I hope I ordered the right UPS for the Raspberry Pi
We have a Plex server running on a Raspberry Pi 3 and a file server running on an older RPi, but I haven’t been leaving them on because we get so many power blips. A garden-variety Raspberry Pi really does not like having its power yanked unceremoniously. I had a Best Buy gift card and after researching UPS models, settled on an APC BackUPS 650VA. No idea yet if that was the best one, but here’s what led me to pick it:
- Back when I was briefly a Unix admin, we had one of the iconic APC boxes sitting beside our server.

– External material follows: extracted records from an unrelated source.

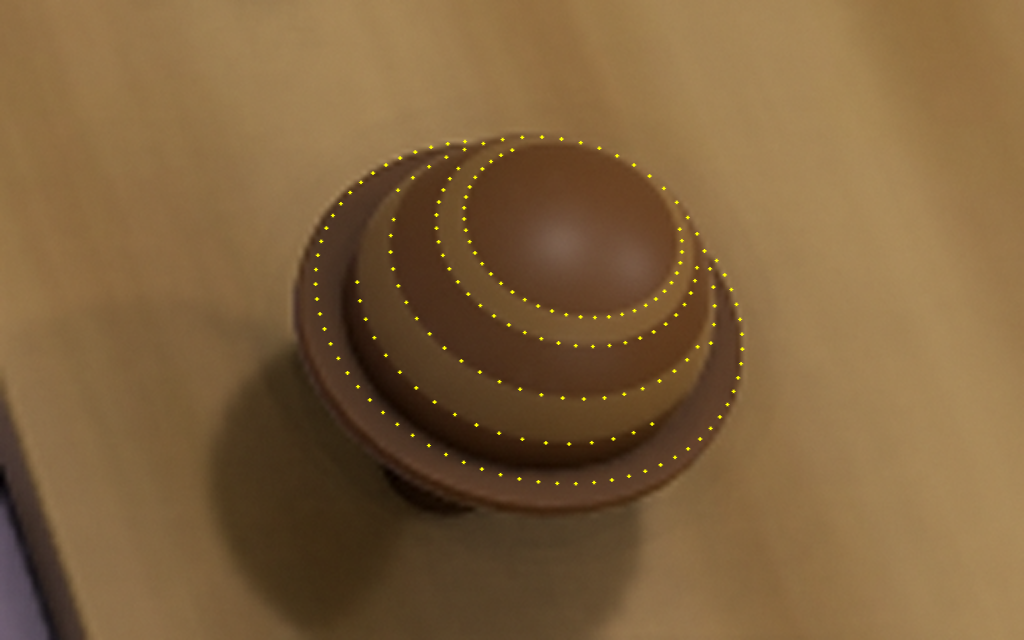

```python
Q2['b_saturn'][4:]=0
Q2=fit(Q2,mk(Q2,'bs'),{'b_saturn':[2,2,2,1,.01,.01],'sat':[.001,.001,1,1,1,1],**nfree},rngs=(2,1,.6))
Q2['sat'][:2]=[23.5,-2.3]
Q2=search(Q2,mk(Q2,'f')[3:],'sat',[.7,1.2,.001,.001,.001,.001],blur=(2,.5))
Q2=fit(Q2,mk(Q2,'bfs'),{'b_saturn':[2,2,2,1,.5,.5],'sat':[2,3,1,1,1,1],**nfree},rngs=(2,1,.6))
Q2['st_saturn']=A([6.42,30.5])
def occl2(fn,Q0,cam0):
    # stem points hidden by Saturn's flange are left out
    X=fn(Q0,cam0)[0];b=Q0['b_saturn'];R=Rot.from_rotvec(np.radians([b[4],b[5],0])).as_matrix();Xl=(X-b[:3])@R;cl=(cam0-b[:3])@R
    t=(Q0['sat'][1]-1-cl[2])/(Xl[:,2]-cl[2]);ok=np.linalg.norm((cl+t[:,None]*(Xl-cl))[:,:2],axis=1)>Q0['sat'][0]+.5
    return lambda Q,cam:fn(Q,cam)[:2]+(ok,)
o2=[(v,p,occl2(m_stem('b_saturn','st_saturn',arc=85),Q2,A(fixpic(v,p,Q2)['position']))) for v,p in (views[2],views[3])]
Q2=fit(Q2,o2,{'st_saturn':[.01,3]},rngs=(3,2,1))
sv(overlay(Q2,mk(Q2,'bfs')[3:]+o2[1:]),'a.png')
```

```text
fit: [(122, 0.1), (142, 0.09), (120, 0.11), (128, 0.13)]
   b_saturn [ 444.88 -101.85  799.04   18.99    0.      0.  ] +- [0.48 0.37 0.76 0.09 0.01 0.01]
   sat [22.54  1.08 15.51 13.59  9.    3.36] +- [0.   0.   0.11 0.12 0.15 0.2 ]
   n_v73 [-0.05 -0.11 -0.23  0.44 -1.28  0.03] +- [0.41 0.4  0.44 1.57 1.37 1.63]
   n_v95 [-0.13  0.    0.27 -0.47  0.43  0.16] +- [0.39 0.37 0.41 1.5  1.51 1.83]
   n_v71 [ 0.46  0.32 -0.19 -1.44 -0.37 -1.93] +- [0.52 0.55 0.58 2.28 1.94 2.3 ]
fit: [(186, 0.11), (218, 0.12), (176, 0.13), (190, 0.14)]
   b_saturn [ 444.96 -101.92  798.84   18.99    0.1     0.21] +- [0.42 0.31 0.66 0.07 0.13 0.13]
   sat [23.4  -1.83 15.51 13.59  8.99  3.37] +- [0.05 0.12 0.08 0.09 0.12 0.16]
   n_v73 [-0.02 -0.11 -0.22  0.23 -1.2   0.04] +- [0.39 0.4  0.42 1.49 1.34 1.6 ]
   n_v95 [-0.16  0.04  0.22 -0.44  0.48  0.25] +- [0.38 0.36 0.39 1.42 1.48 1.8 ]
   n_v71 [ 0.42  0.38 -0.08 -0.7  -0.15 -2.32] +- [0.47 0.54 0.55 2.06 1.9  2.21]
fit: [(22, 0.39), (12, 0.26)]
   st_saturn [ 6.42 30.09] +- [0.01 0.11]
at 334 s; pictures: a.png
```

I don’t know if the quality is still there these days, but we’ll see.
- All I need it to do is run the two RPis and one external hard drive long enough for a graceful automatic shutdown, so this model doesn’t seem like overkill.

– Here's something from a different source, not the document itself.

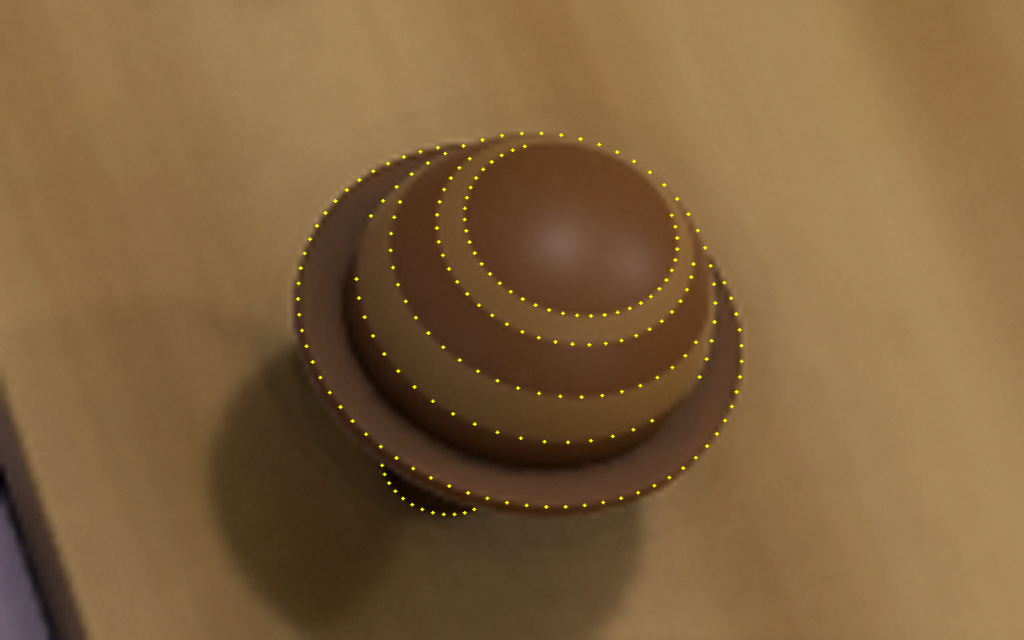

- There’s a Raspbian-compatible daemon called apcupsd that can talk to an APC UPS.
- Eaton looks great but is too rich for what I need.
- CyberPower was off the table because of their dorky name, and because of reviews that mentioned them catching on fire and tech support saying, “oh well, that happens”.
- Tripp Lite, having a stellar reputation for surge protectors, doesn’t seem to have a great history with UPS units according to at least this one person on Reddit:
I can’t really speak to the Linux driver side, but I can tell you from a Systems Administration point of view, Tripplite is a Nightmare. The MIB’s for SNMP rarely work and the Management interface for most of their Gear in Java (not HTML like APC.)
I personally prefer APC, even Eaton before I would go Tripplite.
More after the thing arrives and I get to play with it.